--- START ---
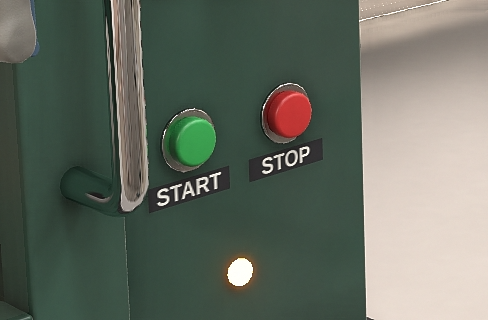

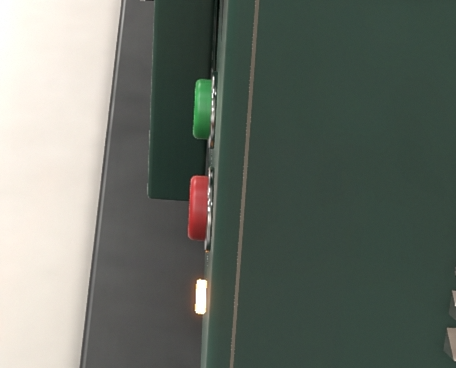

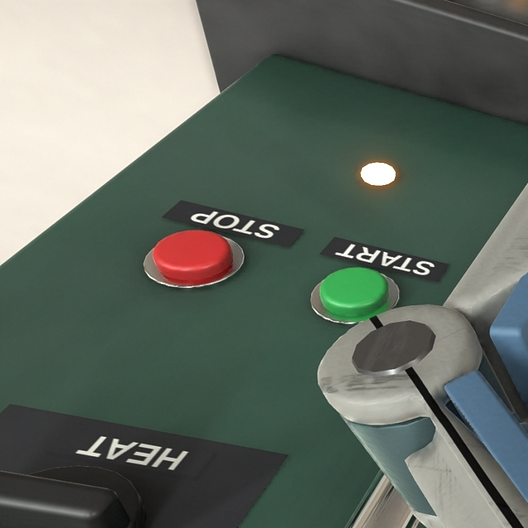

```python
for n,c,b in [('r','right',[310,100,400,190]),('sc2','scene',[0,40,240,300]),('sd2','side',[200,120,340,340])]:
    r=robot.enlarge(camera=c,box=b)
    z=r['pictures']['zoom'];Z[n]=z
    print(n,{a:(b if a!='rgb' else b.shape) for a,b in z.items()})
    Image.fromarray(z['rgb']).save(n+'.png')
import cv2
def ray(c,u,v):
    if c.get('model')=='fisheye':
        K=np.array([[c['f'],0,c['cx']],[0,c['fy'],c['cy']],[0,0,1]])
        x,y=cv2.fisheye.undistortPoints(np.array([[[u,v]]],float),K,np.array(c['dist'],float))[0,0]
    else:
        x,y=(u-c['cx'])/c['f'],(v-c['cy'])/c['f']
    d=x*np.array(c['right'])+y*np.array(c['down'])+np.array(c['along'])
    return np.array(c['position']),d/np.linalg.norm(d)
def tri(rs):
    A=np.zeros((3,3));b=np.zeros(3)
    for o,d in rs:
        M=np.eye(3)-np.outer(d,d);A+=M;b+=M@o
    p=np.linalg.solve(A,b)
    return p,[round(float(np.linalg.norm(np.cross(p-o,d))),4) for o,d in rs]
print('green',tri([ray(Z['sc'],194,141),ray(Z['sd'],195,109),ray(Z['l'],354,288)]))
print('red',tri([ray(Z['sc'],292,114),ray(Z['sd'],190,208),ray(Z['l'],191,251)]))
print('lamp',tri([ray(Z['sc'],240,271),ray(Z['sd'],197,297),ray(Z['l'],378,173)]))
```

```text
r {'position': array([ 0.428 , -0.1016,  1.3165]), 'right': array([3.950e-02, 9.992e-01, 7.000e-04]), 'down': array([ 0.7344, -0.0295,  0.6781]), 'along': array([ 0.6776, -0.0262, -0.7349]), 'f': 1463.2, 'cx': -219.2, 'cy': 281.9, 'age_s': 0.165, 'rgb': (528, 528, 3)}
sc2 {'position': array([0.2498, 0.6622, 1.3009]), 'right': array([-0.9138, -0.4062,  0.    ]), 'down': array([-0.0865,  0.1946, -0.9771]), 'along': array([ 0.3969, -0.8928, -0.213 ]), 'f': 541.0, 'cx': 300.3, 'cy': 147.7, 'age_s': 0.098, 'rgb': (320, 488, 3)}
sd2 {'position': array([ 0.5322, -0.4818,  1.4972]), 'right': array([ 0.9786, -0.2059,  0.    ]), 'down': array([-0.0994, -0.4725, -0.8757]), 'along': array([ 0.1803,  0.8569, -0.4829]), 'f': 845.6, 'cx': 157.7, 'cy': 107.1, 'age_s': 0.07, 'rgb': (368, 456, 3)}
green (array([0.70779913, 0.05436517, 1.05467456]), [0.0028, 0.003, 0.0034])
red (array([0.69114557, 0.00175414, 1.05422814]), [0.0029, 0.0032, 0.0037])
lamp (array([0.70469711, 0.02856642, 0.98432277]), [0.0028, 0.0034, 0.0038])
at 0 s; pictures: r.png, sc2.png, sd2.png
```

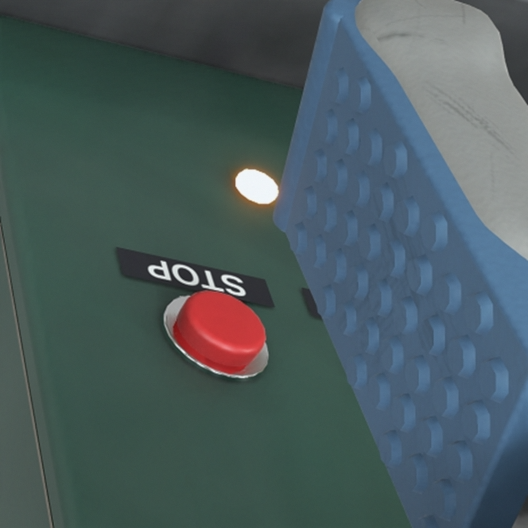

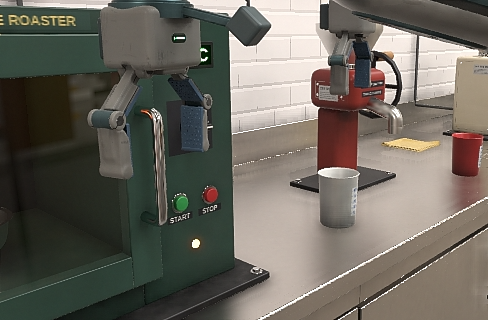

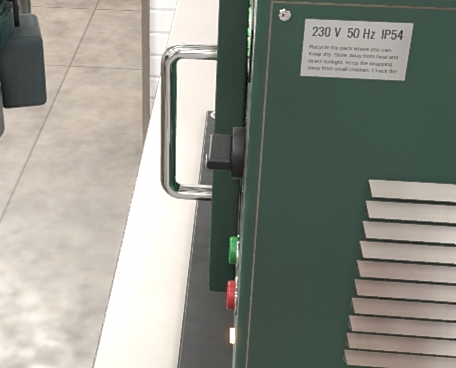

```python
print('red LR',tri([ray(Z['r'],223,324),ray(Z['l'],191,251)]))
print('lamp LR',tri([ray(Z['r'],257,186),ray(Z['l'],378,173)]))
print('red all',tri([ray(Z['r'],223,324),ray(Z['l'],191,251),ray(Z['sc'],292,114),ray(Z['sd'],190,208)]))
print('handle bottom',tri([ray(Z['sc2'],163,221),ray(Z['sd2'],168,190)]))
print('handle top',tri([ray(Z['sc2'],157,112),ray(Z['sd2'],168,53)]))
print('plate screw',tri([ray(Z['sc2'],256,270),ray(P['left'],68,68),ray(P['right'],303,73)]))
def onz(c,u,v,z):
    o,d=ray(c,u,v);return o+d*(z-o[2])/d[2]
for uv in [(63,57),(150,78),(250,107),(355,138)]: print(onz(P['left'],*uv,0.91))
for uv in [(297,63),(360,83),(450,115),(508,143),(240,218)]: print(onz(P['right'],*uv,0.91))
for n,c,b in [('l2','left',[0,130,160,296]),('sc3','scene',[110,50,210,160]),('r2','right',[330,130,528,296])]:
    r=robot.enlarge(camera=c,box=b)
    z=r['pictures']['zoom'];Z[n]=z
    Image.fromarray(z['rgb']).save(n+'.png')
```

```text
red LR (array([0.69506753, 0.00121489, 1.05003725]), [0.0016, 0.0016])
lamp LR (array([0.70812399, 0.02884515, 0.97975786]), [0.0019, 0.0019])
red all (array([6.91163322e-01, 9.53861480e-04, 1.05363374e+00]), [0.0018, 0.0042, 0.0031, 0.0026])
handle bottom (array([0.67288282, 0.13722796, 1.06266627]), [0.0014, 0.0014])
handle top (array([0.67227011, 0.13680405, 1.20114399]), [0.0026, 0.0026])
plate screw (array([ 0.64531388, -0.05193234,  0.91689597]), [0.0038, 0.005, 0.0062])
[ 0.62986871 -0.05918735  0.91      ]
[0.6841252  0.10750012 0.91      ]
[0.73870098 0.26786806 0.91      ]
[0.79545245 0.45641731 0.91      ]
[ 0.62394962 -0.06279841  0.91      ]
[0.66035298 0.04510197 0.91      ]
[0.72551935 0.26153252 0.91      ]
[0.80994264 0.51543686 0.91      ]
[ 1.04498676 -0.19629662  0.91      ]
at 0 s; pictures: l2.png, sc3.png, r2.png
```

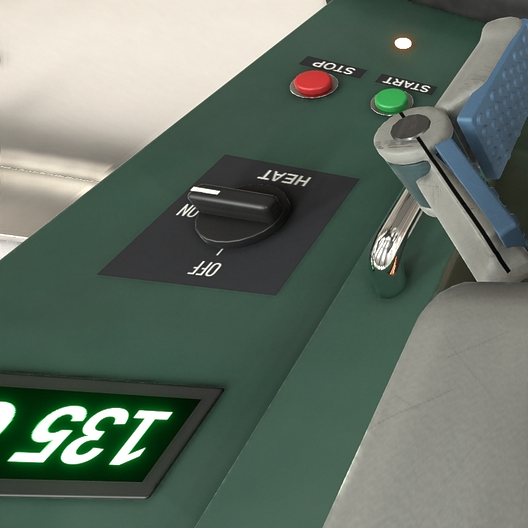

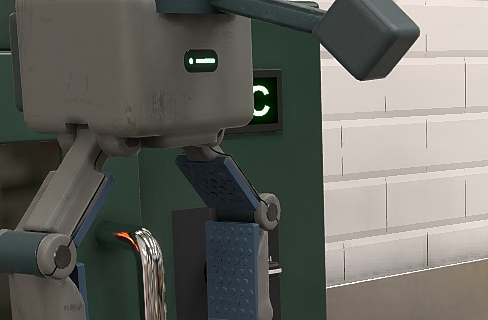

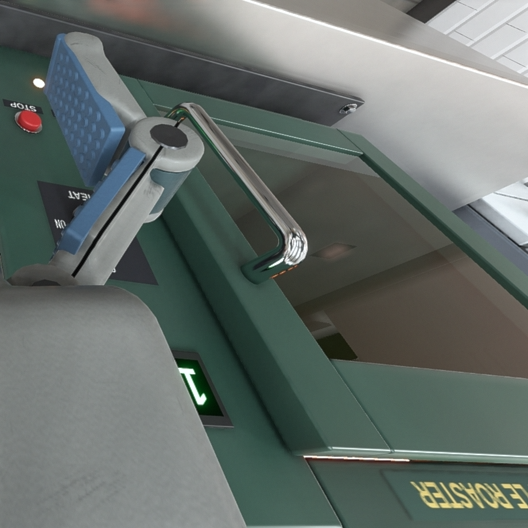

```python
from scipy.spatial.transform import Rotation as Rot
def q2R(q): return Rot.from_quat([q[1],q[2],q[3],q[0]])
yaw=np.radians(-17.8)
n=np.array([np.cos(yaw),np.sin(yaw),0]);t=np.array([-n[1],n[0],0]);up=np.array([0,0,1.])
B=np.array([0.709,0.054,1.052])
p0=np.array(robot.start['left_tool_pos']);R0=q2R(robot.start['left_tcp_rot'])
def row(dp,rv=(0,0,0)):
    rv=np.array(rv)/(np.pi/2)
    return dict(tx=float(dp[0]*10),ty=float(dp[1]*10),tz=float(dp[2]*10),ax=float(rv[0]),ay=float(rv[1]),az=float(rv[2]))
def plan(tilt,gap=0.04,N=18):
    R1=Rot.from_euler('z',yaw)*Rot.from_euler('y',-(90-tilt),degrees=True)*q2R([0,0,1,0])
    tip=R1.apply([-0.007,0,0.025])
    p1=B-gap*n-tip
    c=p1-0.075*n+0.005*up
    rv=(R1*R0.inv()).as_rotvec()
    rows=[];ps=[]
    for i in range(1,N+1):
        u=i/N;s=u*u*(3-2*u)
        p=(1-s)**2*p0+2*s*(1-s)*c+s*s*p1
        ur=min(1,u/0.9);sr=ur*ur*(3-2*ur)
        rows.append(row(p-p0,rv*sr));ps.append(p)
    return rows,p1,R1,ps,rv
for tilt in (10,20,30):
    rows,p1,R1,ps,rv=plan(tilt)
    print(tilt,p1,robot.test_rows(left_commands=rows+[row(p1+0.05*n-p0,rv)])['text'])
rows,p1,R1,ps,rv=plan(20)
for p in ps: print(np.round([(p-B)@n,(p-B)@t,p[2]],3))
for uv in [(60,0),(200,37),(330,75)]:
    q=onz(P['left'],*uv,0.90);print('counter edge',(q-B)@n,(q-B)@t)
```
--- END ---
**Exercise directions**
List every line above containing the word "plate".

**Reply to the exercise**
print('plate screw',tri([ray(Z['sc2'],256,270),ray(P['left'],68,68),ray(P['right'],303,73)]))
plate screw (array([ 0.64531388, -0.05193234,  0.91689597]), [0.0038, 0.005, 0.0062])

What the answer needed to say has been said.